2.4 Pay as you go payments comprise Land Securities Trillium's unavoidable costs including its loss of profit, but mitigated by any additional revenue it can generate from the vacated space, for example, from sublet income or sales proceeds brought forward. Once the Department has vacated a property that proportion of the unitary charge relating to that property, its facility price (FP), is no longer paid.

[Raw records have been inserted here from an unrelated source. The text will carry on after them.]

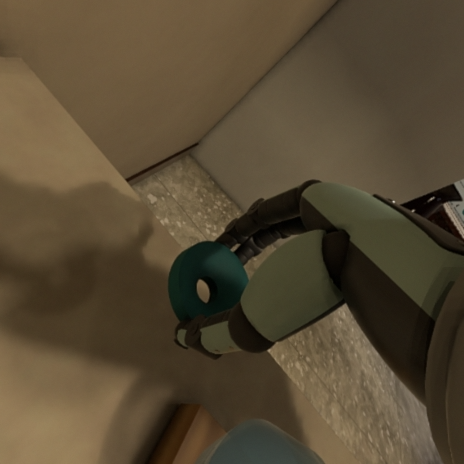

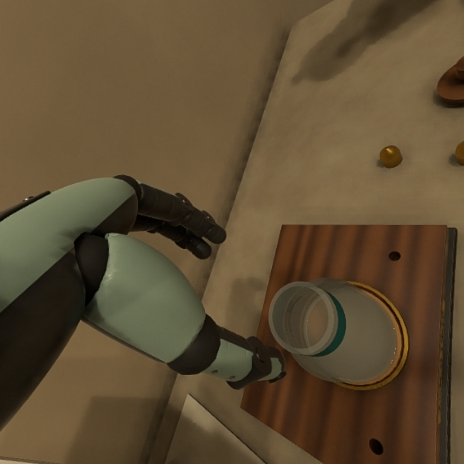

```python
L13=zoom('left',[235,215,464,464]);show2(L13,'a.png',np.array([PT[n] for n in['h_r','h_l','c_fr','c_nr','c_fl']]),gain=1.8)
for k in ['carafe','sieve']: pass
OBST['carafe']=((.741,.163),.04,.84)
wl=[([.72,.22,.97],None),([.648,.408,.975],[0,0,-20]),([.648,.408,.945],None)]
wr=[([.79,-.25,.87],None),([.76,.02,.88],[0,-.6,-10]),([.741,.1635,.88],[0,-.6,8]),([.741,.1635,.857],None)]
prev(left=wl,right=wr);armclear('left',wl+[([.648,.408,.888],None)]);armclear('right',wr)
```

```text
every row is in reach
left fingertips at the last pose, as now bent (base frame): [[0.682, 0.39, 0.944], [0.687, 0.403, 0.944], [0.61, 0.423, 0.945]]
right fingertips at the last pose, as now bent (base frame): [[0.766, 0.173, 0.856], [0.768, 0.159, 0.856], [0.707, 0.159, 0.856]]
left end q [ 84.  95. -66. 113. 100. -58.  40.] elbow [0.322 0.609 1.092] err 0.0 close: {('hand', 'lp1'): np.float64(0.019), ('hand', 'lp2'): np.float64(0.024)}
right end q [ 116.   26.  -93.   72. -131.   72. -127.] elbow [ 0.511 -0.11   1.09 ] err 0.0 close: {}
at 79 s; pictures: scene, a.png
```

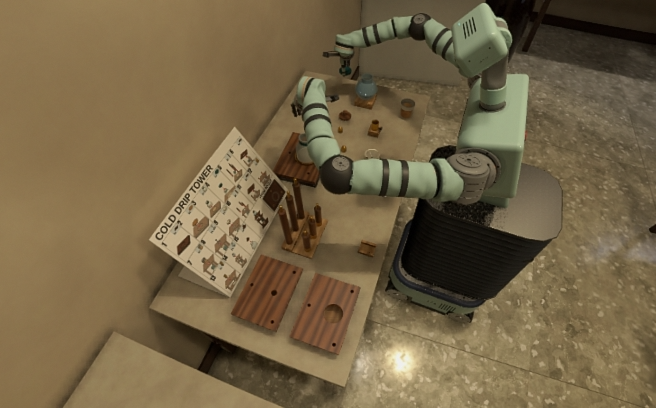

2.5 Before the signing of the expanded contract, the Department had only used 47,000 square metres of the 197,328 of the flexible space it had purchased the right to vacate on the PRIME deal. At the time, the purchase of this much flexibility seemed reasonable, but as circumstances changed not so much was required. The Department could not reduce the amount of flexibility it had purchased under the PRIME contract as this would have been regarded as a fundamental change to the contract which could not be done through the non-competitive negotiation of the expanded PRIME contract. Following our past recommendations, however, the Department structured the flexibility package on the PRIME expansion estate to mitigate the risk that too much flexibility was bought "up front" through the unitary charge and then not used but balanced it against the higher cost of "pay as you go" flexibility. The Department can:
■ acquire more flexi-core vacation allowance, or sell back unused allowance. The price is the same for purchase and sale, is not property specific, and declines as the contract progresses;
■ vacate flexi-core space as if core by paying Unavoidable Costs (UACs), once all the flexi-core allowance has been used. This mitigates the risk that the Department needs to vary its "pre-paid" flexi-core allowance; and
■ reduce the costs of "pay as you go" flexibility by offsetting UACs against the cost of new acquisitions.